On the one hand, limited partners, now more than ever, expect to see evidence of operational value add at every stage of portfolio company’s development, including after it has been taken public. Private equity professionals are often supremely qualified to guide a post-IPO portfolio company to further growth, perhaps by dint of an intimate knowledge of the market and the company’s strengths and weaknesses, perhaps because of financial markets expertise and a large Rolodex. Where a private equity fund has a significant stake in a portfolio company, it is only natural that one or more talented GPs of the fund join the company’s board as outside directors when it goes public.

But being a director of a public company today isn’t what it used to be. The threat of litigation is higher, the responsibilities of board membership are greater and more time consuming, and, according to legal experts, board members are increasingly likely to lose lawsuits that several years ago they would have won, such are the expectations of good faith in service to stockholders.
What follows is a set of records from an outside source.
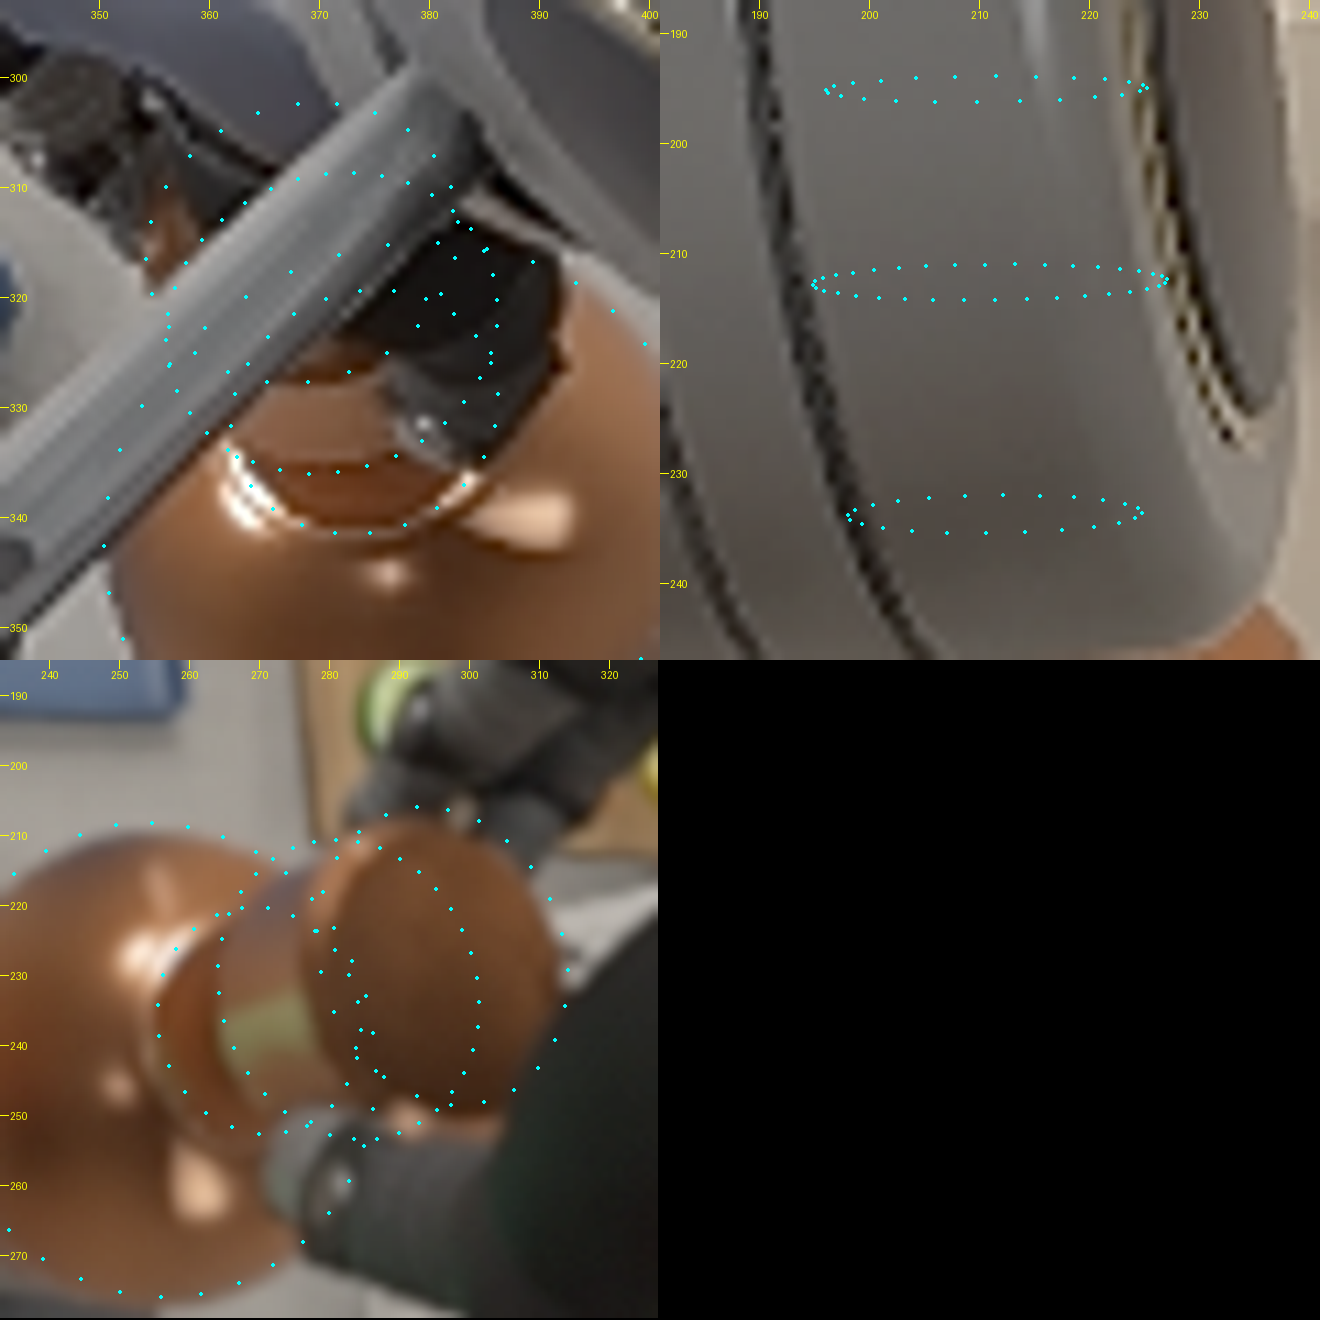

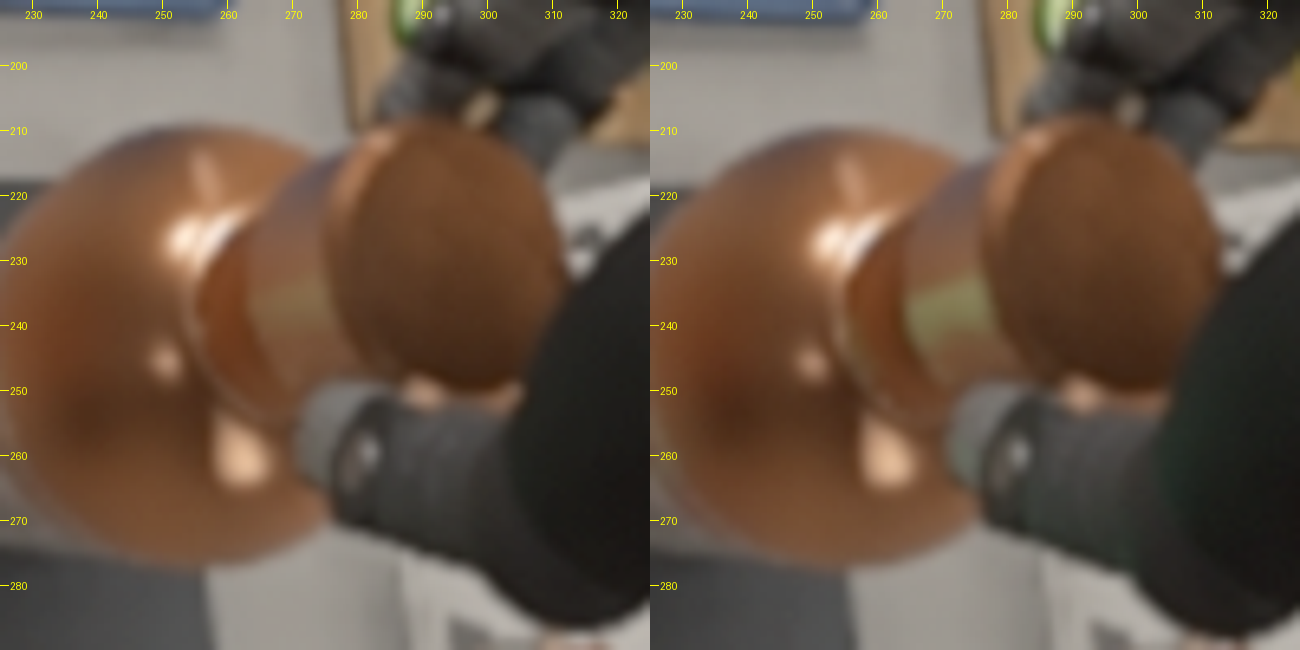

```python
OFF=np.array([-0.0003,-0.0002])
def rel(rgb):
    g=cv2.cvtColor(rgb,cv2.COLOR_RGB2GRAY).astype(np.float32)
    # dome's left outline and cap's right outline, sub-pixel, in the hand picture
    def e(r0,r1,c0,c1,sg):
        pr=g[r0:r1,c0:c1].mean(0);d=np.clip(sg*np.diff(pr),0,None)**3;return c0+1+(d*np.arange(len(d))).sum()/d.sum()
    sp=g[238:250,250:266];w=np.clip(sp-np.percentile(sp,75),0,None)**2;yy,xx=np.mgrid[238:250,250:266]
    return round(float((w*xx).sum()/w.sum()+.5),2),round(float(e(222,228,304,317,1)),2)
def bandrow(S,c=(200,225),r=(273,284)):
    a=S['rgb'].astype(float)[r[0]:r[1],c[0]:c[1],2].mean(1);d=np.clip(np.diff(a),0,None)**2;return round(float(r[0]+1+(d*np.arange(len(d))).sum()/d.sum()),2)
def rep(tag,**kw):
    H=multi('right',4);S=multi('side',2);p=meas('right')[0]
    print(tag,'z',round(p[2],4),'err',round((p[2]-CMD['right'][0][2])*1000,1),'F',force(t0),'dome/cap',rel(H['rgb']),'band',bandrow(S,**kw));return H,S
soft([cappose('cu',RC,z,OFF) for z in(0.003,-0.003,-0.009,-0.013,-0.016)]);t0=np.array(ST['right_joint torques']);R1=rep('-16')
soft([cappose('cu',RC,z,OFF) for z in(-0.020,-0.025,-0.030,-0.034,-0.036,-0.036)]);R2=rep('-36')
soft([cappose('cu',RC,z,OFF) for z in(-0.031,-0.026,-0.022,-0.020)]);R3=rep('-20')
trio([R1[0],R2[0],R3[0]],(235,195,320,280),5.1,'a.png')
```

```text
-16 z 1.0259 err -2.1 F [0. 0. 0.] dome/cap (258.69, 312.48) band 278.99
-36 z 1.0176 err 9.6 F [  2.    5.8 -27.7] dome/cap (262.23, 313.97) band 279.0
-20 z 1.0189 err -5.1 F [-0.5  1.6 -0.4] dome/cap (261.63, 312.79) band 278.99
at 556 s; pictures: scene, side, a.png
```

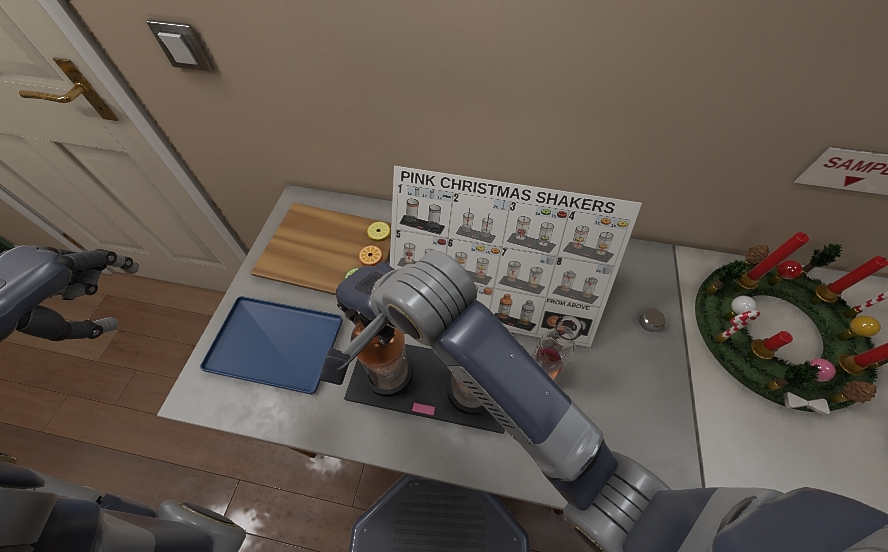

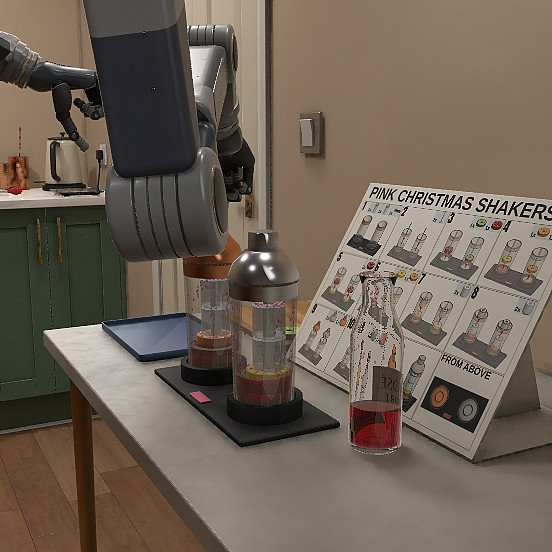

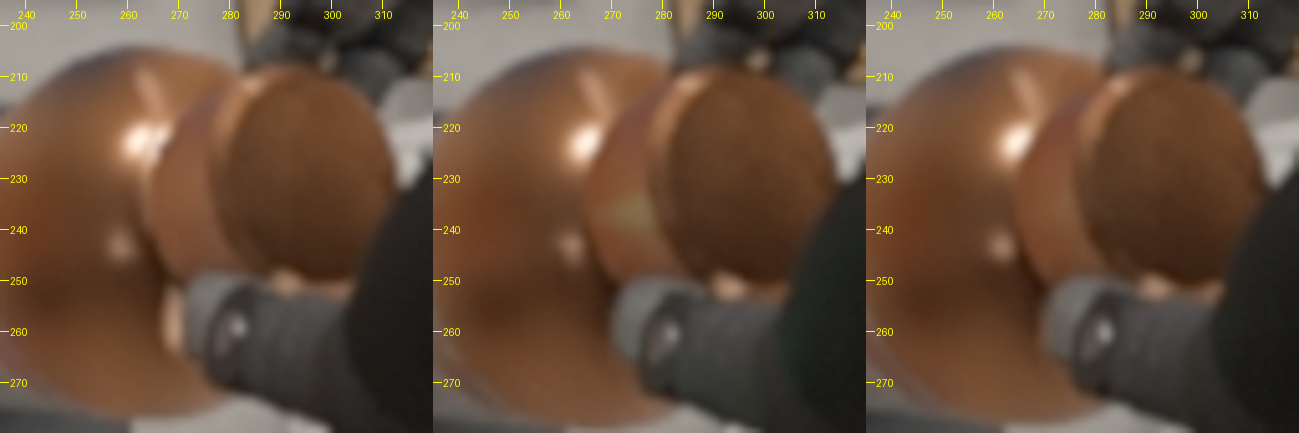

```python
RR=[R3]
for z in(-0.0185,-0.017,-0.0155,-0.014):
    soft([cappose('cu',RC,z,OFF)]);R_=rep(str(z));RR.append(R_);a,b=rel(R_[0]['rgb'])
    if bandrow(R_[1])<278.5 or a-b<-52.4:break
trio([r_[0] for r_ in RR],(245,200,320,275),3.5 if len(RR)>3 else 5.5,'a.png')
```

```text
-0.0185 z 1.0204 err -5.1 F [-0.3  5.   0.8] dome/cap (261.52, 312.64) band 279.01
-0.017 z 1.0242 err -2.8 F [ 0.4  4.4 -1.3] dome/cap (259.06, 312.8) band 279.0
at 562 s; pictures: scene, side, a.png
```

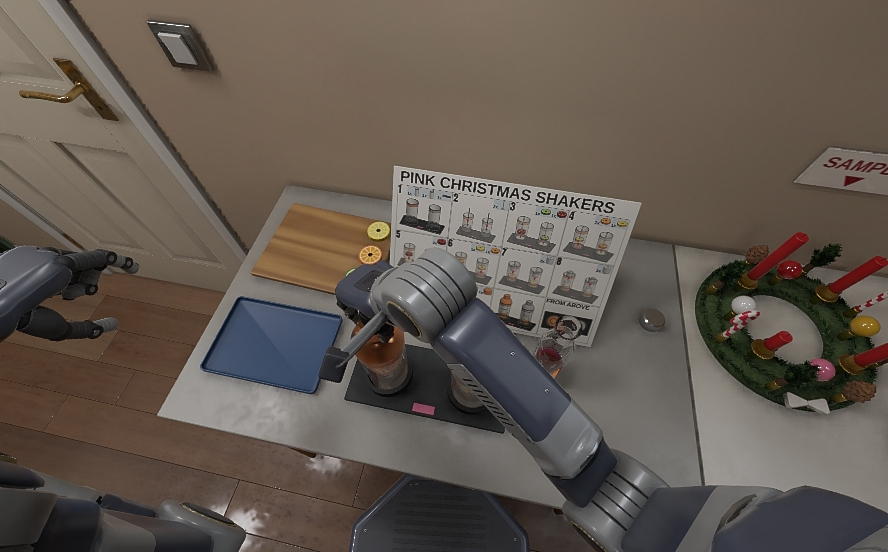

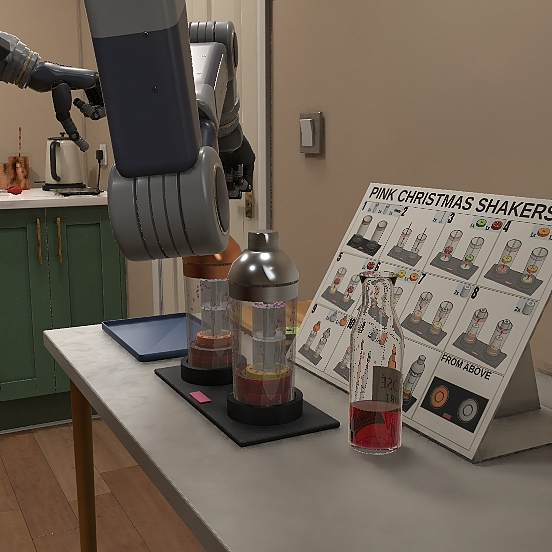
According to Stephen Poss, a partner in the Boston office of law firm Goodwin Procterand an expert on securities litigation and SEC enforcement practice, changes to the liabilities of board membership should be taken seriously. ?You need to go in with your eyes open and make sure you have time in your calendar, says Poss. ?The old model of showing four times a year, having lunch and then leaving doesn’t cut it anymore. There are more meetings and you need to pay more attention.?

MULTIPLE HATS
While all the liabilities that apply to board members apply to board members from invested private equity funds, there are certain aspects of being a GP board member that are fairly unique. Most board members are also shareholders, but board members from private equity funds are usually significant shareholders through a fund with a sometimes different economic dynamic to the corporation.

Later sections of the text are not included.